Renda extra, demandas incertas e pagamento em dólar
Barbara e Marcos, em São Paulo, e Thais, no Recife, trabalham remotamente para plataformas de treinamento de inteligência artificial, muitas delas sediadas na Califórnia.
📍 Em 17 de abril, a Outlier, por exemplo, oferecia 410 vagas em diversos países como Brasil, Argentina, Porto Rico, México, Alemanha, França, Japão, Austrália, Índia, Turquia, Nova Zelândia, Egito e África do Sul.
💵O pagamento é realizado em dólares, por hora. A média de remuneração, conforme relataram os colaboradores entrevistados pelo g1, é de 10 dólares por hora. Temas sensíveis costumam oferecer uma remuneração maior, variando entre 18 e 19 dólares por hora.

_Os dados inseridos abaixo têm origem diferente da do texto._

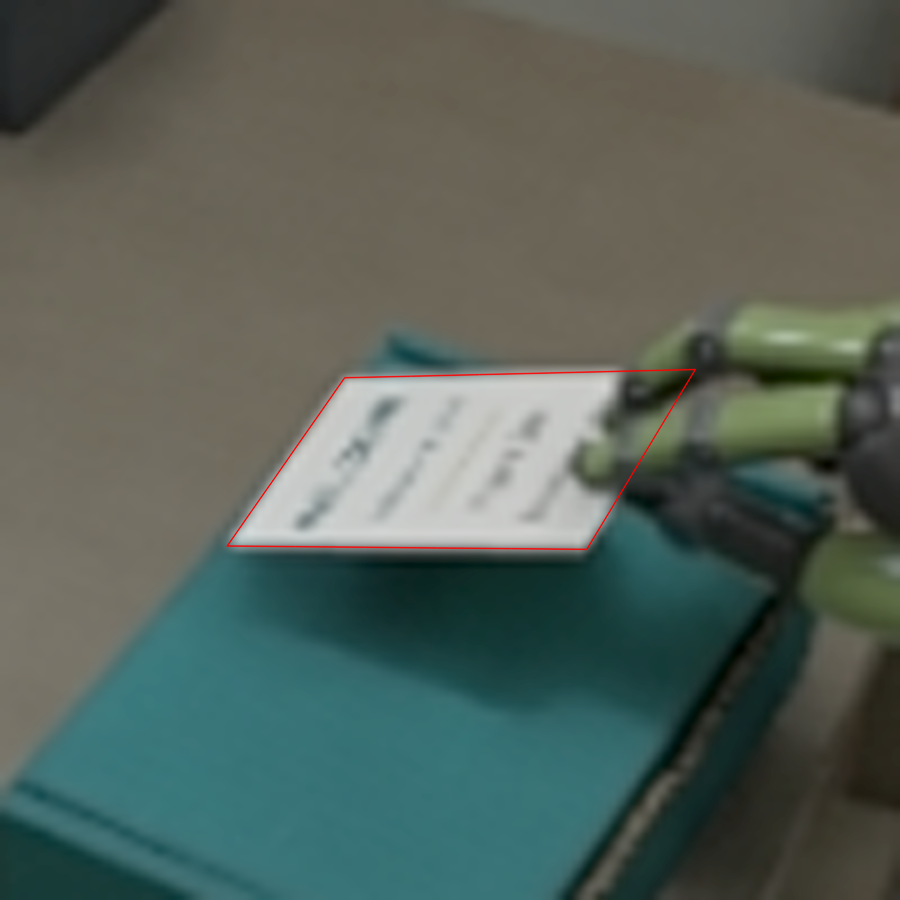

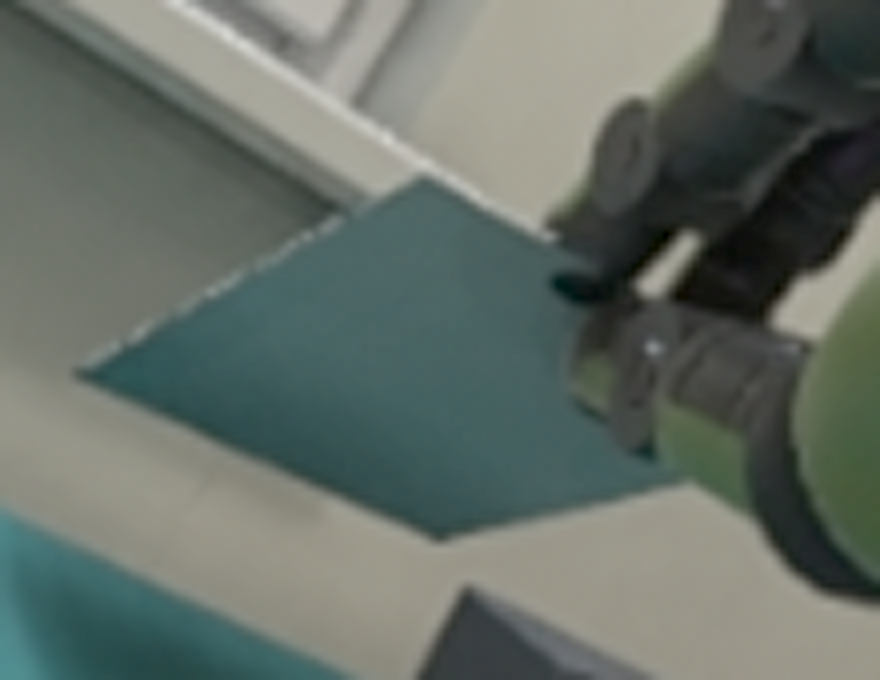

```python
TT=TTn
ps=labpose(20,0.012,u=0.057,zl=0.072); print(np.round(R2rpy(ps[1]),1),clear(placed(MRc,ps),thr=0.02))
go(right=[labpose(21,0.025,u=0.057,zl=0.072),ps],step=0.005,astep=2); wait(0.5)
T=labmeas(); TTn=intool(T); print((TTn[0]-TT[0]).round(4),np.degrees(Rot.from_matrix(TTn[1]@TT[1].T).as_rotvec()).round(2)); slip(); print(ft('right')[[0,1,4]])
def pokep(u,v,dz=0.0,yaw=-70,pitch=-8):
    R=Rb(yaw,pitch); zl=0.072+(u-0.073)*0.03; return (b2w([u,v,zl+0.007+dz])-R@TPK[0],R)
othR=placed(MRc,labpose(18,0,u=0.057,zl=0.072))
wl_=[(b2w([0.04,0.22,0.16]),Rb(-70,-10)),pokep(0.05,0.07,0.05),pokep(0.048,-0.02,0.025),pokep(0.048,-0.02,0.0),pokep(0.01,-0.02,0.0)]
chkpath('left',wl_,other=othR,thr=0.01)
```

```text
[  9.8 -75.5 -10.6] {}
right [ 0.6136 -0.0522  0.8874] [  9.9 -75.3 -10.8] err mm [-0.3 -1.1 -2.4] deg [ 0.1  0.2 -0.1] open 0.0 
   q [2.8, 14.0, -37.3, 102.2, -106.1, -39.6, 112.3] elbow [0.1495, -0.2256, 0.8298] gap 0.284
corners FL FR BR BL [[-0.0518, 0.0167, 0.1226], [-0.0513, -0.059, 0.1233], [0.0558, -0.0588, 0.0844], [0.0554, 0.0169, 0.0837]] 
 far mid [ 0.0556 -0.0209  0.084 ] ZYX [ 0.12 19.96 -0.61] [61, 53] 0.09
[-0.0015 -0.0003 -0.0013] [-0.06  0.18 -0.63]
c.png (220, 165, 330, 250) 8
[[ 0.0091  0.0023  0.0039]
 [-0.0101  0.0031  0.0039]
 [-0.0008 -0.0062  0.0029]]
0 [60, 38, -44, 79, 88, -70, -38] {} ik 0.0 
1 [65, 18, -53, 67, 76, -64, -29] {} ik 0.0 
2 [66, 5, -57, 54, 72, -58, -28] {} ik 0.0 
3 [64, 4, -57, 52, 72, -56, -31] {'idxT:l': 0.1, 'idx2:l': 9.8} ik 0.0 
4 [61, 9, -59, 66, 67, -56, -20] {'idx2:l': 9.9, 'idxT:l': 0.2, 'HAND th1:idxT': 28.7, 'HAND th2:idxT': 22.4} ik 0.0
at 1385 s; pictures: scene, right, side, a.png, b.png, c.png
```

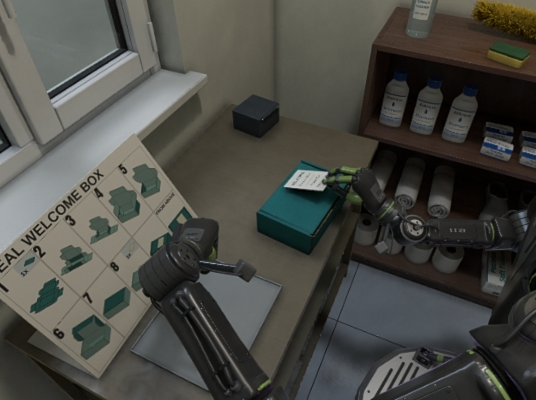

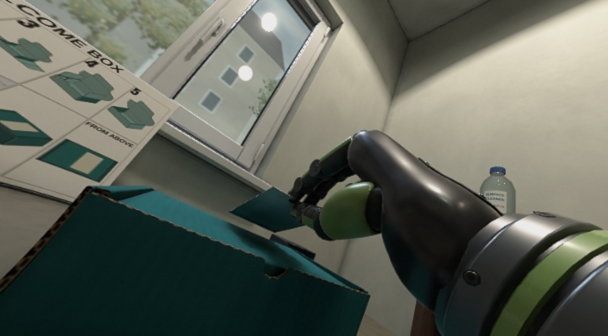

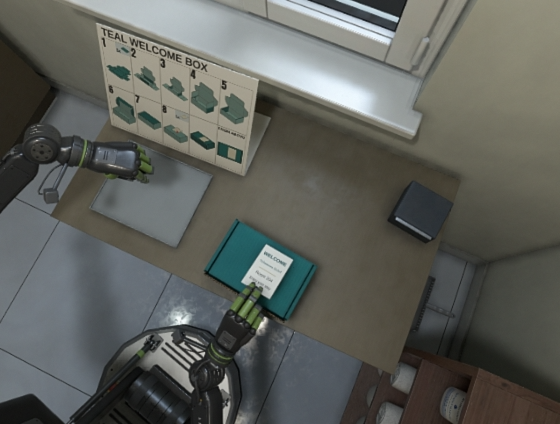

Barbara, no entanto, reclama que algumas tarefas de treinamento, embora idênticas às oficiais, oferecem um pagamento significativamente inferior, como 3 dólares por hora. Os brasileiros relatam que o trabalho funciona como uma renda extra, devido à incerteza das demandas. Pode haver dias com muitas tarefas, seguidos por períodos de semanas sem novas atividades.
A maioria foi recrutada via LinkedIn, o que gerou desconfiança, reforçada por relatos em fóruns online sobre atrasos e falhas nos pagamentos.
🔒 Eles assinam um termo que estipula que qualquer informação, conteúdo ou material ao qual tenham acesso deve ser mantido em estrita confidencialidade.
Afinal, quais os possíveis riscos da tecnologia?
De acordo com o “Relatório Internacional de Segurança em IA”, elaborado por 100 especialistas de 30 países, as maiores preocupações e os riscos com essa tecnologia são:
Potencialização de pessoas mal-intencionadas, já que a IA pode ser usada para manipular conteúdo e disseminar desinformação.
Facilitação da criação de armas químicas e biológicas, com a tecnologia ampliando o acesso a conhecimentos específicos para esse fim.
Decisões independentes: com o avanço da IA, sistemas autônomos (inclusive de armas e bombas) podem tomar decisões sem intervenção humana, o que representa um risco significativo para a segurança internacional.
O relatório foi divulgado no final de janeiro pelo governo do Reino Unido. O trabalho foi comandado pelo cientista da computação Yoshua Bengio, e contou com especialistas da Organização das Nações Unidas (ONU) e da Organização para a Cooperação e Desenvolvimento Econômico (OCDE).
➡️ Um dos dois integrantes brasileiros é o professor André Ponce, diretor do Instituto de Ciências Matemáticas e de Computação (ICMC) da USP.
Para o professor, um dos caminhos para mitigar esses riscos é aumentar a transparência da forma como os modelos de inteligência artificial funcionam, mostrando como eles chegam a determinadas conclusões.
“Muitos desses modelos são caixas-pretas, são redes neurais que pegam o conhecimento e o distribuem em várias sinapses artificiais. Não é claro como a rede chega a uma decisão”.
*Nome foi alterado porque entrevistado preferiu não se identificar.